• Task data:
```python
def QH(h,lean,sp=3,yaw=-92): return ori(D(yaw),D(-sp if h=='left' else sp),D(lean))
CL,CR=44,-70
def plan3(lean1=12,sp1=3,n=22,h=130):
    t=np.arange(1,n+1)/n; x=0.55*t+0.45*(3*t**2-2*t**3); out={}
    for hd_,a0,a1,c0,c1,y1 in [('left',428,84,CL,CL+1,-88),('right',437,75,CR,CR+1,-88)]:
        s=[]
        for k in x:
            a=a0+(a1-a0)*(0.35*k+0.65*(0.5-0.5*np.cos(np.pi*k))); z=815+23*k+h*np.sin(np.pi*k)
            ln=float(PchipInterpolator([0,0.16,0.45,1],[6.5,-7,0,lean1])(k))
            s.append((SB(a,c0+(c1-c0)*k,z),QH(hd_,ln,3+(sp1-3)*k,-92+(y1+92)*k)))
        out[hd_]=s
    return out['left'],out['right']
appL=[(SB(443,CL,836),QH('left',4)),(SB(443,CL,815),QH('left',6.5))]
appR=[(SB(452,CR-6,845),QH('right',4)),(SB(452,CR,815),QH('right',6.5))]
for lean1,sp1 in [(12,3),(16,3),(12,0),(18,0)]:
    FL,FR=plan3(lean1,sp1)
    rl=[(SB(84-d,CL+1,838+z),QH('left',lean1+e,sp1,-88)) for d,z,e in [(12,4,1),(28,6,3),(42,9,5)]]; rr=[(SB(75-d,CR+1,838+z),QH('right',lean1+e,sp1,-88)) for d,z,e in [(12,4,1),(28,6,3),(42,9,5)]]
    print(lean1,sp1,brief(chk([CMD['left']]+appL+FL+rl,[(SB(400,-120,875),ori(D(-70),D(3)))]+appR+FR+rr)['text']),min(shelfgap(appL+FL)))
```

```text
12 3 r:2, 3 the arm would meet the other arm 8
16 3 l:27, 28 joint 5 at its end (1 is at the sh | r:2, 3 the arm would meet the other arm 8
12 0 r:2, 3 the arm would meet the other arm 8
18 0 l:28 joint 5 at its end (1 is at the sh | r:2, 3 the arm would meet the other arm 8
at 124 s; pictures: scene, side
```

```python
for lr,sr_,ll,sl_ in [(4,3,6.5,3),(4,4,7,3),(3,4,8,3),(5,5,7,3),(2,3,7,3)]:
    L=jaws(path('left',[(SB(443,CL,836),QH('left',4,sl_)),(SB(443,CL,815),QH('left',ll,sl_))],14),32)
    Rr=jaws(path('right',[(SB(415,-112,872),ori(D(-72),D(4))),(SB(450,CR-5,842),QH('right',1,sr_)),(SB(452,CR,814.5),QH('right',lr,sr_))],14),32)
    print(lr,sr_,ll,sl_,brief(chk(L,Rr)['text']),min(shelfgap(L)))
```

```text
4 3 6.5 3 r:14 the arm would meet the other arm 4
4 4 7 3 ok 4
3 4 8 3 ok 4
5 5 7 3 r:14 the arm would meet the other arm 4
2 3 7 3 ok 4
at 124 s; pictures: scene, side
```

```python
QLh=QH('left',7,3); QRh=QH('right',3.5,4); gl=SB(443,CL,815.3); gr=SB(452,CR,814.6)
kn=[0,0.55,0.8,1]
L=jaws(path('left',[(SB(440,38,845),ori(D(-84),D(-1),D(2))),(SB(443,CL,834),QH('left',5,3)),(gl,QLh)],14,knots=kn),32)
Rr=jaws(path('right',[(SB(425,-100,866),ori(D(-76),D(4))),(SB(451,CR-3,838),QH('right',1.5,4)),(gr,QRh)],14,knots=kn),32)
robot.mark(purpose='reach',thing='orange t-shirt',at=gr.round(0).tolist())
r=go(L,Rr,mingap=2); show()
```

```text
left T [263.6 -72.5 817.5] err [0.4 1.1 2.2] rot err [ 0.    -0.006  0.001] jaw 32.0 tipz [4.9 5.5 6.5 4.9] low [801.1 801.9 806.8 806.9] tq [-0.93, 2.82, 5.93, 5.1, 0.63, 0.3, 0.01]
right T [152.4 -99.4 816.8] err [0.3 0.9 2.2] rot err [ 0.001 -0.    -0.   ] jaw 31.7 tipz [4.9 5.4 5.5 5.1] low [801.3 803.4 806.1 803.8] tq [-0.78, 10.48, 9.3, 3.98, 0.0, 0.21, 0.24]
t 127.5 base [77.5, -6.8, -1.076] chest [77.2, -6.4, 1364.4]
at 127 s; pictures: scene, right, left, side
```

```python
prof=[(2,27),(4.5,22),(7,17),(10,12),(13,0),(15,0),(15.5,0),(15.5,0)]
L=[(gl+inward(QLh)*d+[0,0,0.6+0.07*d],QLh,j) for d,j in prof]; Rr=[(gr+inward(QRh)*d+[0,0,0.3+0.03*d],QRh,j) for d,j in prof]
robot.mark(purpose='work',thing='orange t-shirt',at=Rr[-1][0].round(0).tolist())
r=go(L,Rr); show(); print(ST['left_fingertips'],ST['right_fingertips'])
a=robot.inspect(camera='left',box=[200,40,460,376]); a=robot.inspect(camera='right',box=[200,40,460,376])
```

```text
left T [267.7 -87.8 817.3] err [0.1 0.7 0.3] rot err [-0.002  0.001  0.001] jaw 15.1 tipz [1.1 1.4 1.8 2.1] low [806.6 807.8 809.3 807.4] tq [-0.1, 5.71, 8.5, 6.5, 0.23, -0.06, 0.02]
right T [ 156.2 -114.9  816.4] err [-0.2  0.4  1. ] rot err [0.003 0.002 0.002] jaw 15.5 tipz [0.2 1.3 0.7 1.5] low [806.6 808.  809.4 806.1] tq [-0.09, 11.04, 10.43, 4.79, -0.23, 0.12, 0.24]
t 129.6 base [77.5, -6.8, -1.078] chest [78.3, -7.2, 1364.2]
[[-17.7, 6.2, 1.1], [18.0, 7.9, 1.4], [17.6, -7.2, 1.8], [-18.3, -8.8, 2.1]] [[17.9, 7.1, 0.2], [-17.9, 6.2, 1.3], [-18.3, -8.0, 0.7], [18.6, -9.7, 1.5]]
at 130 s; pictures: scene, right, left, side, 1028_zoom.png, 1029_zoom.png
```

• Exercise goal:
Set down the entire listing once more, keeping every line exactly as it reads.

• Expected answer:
```python
def QH(h,lean,sp=3,yaw=-92): return ori(D(yaw),D(-sp if h=='left' else sp),D(lean))
CL,CR=44,-70
def plan3(lean1=12,sp1=3,n=22,h=130):
    t=np.arange(1,n+1)/n; x=0.55*t+0.45*(3*t**2-2*t**3); out={}
    for hd_,a0,a1,c0,c1,y1 in [('left',428,84,CL,CL+1,-88),('right',437,75,CR,CR+1,-88)]:
        s=[]
        for k in x:
            a=a0+(a1-a0)*(0.35*k+0.65*(0.5-0.5*np.cos(np.pi*k))); z=815+23*k+h*np.sin(np.pi*k)
            ln=float(PchipInterpolator([0,0.16,0.45,1],[6.5,-7,0,lean1])(k))
            s.append((SB(a,c0+(c1-c0)*k,z),QH(hd_,ln,3+(sp1-3)*k,-92+(y1+92)*k)))
        out[hd_]=s
    return out['left'],out['right']
appL=[(SB(443,CL,836),QH('left',4)),(SB(443,CL,815),QH('left',6.5))]
appR=[(SB(452,CR-6,845),QH('right',4)),(SB(452,CR,815),QH('right',6.5))]
for lean1,sp1 in [(12,3),(16,3),(12,0),(18,0)]:
    FL,FR=plan3(lean1,sp1)
    rl=[(SB(84-d,CL+1,838+z),QH('left',lean1+e,sp1,-88)) for d,z,e in [(12,4,1),(28,6,3),(42,9,5)]]; rr=[(SB(75-d,CR+1,838+z),QH('right',lean1+e,sp1,-88)) for d,z,e in [(12,4,1),(28,6,3),(42,9,5)]]
    print(lean1,sp1,brief(chk([CMD['left']]+appL+FL+rl,[(SB(400,-120,875),ori(D(-70),D(3)))]+appR+FR+rr)['text']),min(shelfgap(appL+FL)))
```

```text
12 3 r:2, 3 the arm would meet the other arm 8
16 3 l:27, 28 joint 5 at its end (1 is at the sh | r:2, 3 the arm would meet the other arm 8
12 0 r:2, 3 the arm would meet the other arm 8
18 0 l:28 joint 5 at its end (1 is at the sh | r:2, 3 the arm would meet the other arm 8
at 124 s; pictures: scene, side
```

```python
for lr,sr_,ll,sl_ in [(4,3,6.5,3),(4,4,7,3),(3,4,8,3),(5,5,7,3),(2,3,7,3)]:
    L=jaws(path('left',[(SB(443,CL,836),QH('left',4,sl_)),(SB(443,CL,815),QH('left',ll,sl_))],14),32)
    Rr=jaws(path('right',[(SB(415,-112,872),ori(D(-72),D(4))),(SB(450,CR-5,842),QH('right',1,sr_)),(SB(452,CR,814.5),QH('right',lr,sr_))],14),32)
    print(lr,sr_,ll,sl_,brief(chk(L,Rr)['text']),min(shelfgap(L)))
```

```text
4 3 6.5 3 r:14 the arm would meet the other arm 4
4 4 7 3 ok 4
3 4 8 3 ok 4
5 5 7 3 r:14 the arm would meet the other arm 4
2 3 7 3 ok 4
at 124 s; pictures: scene, side
```

```python
QLh=QH('left',7,3); QRh=QH('right',3.5,4); gl=SB(443,CL,815.3); gr=SB(452,CR,814.6)
kn=[0,0.55,0.8,1]
L=jaws(path('left',[(SB(440,38,845),ori(D(-84),D(-1),D(2))),(SB(443,CL,834),QH('left',5,3)),(gl,QLh)],14,knots=kn),32)
Rr=jaws(path('right',[(SB(425,-100,866),ori(D(-76),D(4))),(SB(451,CR-3,838),QH('right',1.5,4)),(gr,QRh)],14,knots=kn),32)
robot.mark(purpose='reach',thing='orange t-shirt',at=gr.round(0).tolist())
r=go(L,Rr,mingap=2); show()
```

```text
left T [263.6 -72.5 817.5] err [0.4 1.1 2.2] rot err [ 0.    -0.006  0.001] jaw 32.0 tipz [4.9 5.5 6.5 4.9] low [801.1 801.9 806.8 806.9] tq [-0.93, 2.82, 5.93, 5.1, 0.63, 0.3, 0.01]
right T [152.4 -99.4 816.8] err [0.3 0.9 2.2] rot err [ 0.001 -0.    -0.   ] jaw 31.7 tipz [4.9 5.4 5.5 5.1] low [801.3 803.4 806.1 803.8] tq [-0.78, 10.48, 9.3, 3.98, 0.0, 0.21, 0.24]
t 127.5 base [77.5, -6.8, -1.076] chest [77.2, -6.4, 1364.4]
at 127 s; pictures: scene, right, left, side
```

```python
prof=[(2,27),(4.5,22),(7,17),(10,12),(13,0),(15,0),(15.5,0),(15.5,0)]
L=[(gl+inward(QLh)*d+[0,0,0.6+0.07*d],QLh,j) for d,j in prof]; Rr=[(gr+inward(QRh)*d+[0,0,0.3+0.03*d],QRh,j) for d,j in prof]
robot.mark(purpose='work',thing='orange t-shirt',at=Rr[-1][0].round(0).tolist())
r=go(L,Rr); show(); print(ST['left_fingertips'],ST['right_fingertips'])
a=robot.inspect(camera='left',box=[200,40,460,376]); a=robot.inspect(camera='right',box=[200,40,460,376])
```

```text
left T [267.7 -87.8 817.3] err [0.1 0.7 0.3] rot err [-0.002  0.001  0.001] jaw 15.1 tipz [1.1 1.4 1.8 2.1] low [806.6 807.8 809.3 807.4] tq [-0.1, 5.71, 8.5, 6.5, 0.23, -0.06, 0.02]
right T [ 156.2 -114.9  816.4] err [-0.2  0.4  1. ] rot err [0.003 0.002 0.002] jaw 15.5 tipz [0.2 1.3 0.7 1.5] low [806.6 808.  809.4 806.1] tq [-0.09, 11.04, 10.43, 4.79, -0.23, 0.12, 0.24]
t 129.6 base [77.5, -6.8, -1.078] chest [78.3, -7.2, 1364.2]
[[-17.7, 6.2, 1.1], [18.0, 7.9, 1.4], [17.6, -7.2, 1.8], [-18.3, -8.8, 2.1]] [[17.9, 7.1, 0.2], [-17.9, 6.2, 1.3], [-18.3, -8.0, 0.7], [18.6, -9.7, 1.5]]
at 130 s; pictures: scene, right, left, side, 1028_zoom.png, 1029_zoom.png
```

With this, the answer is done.